Le bénéfice change de nature. Il ne s’agit plus d’ajuster un entretien mais de donner un vocabulaire commun à la revue de portefeuille : dire « ce client a besoin des chiffres avant de s’engager, et nous l’avons relancé trois fois en dix jours » vaut mieux que « il traîne ». Cela vaut aussi pour la répartition des affaires à plusieurs interlocuteurs, et pour le débriefing d’un rendez-vous perdu. La conduite d’une équipe commerciale avec cette grille est traitée dans encadrer des vendeurs avec le DISC.

Un point de vigilance, en Suisse romande comme ailleurs : dans une PME où la décision se prend à trois ou quatre autour d’une table, le profil de l’interlocuteur principal ne dit rien de celui qui tranchera réellement.

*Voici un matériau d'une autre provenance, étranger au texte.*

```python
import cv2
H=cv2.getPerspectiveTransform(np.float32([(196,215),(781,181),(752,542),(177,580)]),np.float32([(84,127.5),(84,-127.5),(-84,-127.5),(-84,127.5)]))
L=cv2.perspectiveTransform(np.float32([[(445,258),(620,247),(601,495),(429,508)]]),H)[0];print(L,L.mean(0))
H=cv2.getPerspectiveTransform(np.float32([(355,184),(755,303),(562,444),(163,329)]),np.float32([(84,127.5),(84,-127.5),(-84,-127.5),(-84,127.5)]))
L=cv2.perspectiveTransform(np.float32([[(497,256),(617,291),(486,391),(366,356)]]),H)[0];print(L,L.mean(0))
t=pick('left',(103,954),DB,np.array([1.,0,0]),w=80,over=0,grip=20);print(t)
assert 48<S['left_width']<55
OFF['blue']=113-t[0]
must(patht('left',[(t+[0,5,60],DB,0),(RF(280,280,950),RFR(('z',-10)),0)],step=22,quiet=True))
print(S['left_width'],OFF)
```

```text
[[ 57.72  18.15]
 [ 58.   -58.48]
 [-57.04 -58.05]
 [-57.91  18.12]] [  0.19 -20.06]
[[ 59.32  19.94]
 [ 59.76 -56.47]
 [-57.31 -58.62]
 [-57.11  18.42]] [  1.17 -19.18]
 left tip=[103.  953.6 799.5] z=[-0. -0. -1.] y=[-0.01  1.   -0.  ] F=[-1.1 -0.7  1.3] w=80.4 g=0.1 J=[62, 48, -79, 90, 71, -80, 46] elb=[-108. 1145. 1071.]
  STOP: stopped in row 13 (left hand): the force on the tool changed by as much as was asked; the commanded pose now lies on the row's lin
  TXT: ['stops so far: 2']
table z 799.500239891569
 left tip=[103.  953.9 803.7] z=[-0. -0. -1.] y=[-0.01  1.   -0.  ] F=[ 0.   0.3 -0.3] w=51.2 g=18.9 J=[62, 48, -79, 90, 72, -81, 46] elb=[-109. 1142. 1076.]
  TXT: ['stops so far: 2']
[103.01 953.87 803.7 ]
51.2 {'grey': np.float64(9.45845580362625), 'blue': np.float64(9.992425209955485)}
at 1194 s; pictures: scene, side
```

Repérer qui pose les questions de détail en dit souvent plus long que le titre sur la carte de visite.

Par où commencer

Sans rien acheter : reprendre trois affaires perdues des six derniers mois et se demander, pour chacune, si le client a eu ce dont il avait besoin pour décider — le chiffre, le délai, la garantie, la preuve que d’autres l’avaient fait avant lui. C’est un exercice d’une heure, et il produit souvent la même conclusion : ce qui manquait n’était pas un argument de plus, c’était un argument d’une autre nature.

La formation vient après, quand l’équipe veut partager le même langage ; ce qu’elle change concrètement est décrit dans former une équipe commerciale à lire ses clients. Et pour qui veut d’abord comprendre le modèle lui-même, ses quatre dimensions et ses limites, la lecture d’un profil y est reprise pas à pas, du point de vue de l’encadrement plutôt que de la vente.